The details of the work with plants can be found in the books The Secret Life of Plants by Peter Tompkins and Christopher Bird and Psychic Exploration: A Challenge to Science edited by Edgar Mitchell.
During this time period, 1974, Marcel gave many lectures about his work with plants and at one of these presentations, at the First Church of Religious Science in Los Angeles, he was approached by Dr. McKistry who told him about quartz crystals that she had with her. Apparently these crystals had the peculiarity of vibrating when held in the hand. Marcel’s ambivalent response to this was “So what?” Although he too experienced the vibration of the crystals in his own hand, Marcel was unimpressed with them. Nonetheless he accepted her gift of a small quartz point.
3: Crystals
What is a crystal?
The word crystal comes from the Greek word “krystallos”, meaning frozen light. A crystal is generally considered to be a systematic, orderly and repetitious patterning of molecules or energies. From a more metaphysical point of view, some consider that Light is stepped down through many levels of density before the physical form of the crystal manifests through the dynamics we understand in crystallography and geology. It is the forming aspect of Light that patterns the highly ordered array of energies we call a crystal. Should this light pre-form be altered in any way, the completed crystal will be altered from its original “intended” form. In fact, while viewing the growth of a liquid crystal, Marcel was able to alter its final form. Instead of maintaining the normal shape that an oleate of cholesterol would take, the outcome was a configuration clearly recognizable as the Madonna. Marcel had been focusing on an image of the Blessed Virgin in his mind’s eye while viewing the growth of the crystal under the microscope, uninterrupted, for one solid hour!
Marcel witnessed and photographed the precipitation of Light into crystal in his IBM laboratory while growing liquid crystals and subsequently wrote:
“When cool, if a liquid crystal state exists, the melt goes into a birefringent state under polarized light which can be readily seen under a polarizing microscope. From this state the sample will then crystallize into the solid state.
“In the course of the study of this state under the microscope I noticed a remarkable event, namely that before the melt went into the liquid crystal state, a blue flash of light took place and then immediately after that, the sample transcended into the liquid crystal state.
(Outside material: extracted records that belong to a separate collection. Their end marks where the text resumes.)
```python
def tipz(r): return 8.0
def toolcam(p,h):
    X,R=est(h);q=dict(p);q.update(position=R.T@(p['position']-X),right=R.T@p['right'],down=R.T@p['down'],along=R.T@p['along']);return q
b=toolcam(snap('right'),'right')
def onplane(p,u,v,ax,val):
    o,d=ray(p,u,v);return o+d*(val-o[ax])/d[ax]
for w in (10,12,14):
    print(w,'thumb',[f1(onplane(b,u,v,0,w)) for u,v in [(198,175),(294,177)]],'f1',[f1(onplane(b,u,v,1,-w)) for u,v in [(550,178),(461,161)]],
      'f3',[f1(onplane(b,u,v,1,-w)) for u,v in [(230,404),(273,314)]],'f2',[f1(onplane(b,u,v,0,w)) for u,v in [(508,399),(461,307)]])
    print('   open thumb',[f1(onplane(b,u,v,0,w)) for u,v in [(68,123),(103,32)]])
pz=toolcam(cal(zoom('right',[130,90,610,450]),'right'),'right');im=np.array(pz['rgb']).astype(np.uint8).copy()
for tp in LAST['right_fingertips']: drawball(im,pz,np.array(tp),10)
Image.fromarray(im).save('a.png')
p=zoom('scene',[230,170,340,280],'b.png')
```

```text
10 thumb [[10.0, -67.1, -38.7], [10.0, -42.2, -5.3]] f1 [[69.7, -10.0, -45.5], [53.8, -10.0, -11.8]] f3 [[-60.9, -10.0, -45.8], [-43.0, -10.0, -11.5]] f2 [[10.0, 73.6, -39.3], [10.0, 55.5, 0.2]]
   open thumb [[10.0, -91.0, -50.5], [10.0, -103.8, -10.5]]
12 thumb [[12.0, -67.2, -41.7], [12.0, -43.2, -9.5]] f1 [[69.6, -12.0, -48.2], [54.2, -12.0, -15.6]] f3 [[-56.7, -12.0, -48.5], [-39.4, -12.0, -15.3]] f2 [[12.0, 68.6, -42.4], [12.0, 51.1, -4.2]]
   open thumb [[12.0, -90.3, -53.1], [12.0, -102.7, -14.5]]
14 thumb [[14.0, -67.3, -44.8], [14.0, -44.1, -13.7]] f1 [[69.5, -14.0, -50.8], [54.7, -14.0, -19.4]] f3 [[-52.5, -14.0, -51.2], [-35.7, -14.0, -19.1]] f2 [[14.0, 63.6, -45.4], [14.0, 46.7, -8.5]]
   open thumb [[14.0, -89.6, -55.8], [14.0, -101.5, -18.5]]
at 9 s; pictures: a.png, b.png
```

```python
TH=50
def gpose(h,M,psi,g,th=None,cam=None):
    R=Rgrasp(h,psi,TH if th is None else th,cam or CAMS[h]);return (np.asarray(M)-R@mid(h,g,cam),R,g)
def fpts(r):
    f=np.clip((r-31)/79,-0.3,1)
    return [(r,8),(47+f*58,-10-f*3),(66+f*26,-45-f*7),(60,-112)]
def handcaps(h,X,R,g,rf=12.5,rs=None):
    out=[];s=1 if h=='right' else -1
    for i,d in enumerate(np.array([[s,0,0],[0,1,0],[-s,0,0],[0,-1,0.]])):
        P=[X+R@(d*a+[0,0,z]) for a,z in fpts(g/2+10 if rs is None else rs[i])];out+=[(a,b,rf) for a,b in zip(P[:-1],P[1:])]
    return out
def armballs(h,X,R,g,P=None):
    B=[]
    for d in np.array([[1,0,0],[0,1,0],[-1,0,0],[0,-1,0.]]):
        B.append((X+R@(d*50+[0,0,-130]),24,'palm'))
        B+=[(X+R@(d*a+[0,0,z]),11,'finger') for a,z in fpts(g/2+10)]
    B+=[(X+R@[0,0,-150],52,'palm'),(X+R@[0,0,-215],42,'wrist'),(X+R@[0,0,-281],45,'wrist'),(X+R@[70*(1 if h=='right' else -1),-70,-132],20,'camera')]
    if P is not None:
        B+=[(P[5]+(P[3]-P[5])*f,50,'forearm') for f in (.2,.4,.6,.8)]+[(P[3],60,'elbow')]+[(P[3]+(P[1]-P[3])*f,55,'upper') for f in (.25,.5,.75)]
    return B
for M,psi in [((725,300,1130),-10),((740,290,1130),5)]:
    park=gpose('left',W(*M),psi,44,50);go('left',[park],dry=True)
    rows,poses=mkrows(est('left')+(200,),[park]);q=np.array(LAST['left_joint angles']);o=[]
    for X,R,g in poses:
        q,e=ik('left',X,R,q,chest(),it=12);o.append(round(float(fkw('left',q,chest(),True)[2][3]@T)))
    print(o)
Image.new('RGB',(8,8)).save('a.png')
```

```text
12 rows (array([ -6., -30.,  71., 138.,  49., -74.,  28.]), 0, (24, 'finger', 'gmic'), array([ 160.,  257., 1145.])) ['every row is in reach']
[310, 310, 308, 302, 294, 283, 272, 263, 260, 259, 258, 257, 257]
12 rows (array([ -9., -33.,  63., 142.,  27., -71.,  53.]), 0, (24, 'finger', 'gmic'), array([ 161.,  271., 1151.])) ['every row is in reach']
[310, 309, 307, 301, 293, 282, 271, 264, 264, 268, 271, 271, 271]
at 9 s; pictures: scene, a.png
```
“This state was videotaped and, after one year of effort, a picture was taken at the moment of transition. What appeared on the film was the prefiguring in space of the crystallographic form the system was to assume. The blue flash contained information which formed into a geometric form. This geometric form was the source of the crystallographic form from which the crystal grew and developed2
The flash of blue light witnessed through the microscope was the transfer of information from the level of light-coding to the physical plane. This is discussed in metaphysical literature, but had never before been witnessed and photographed.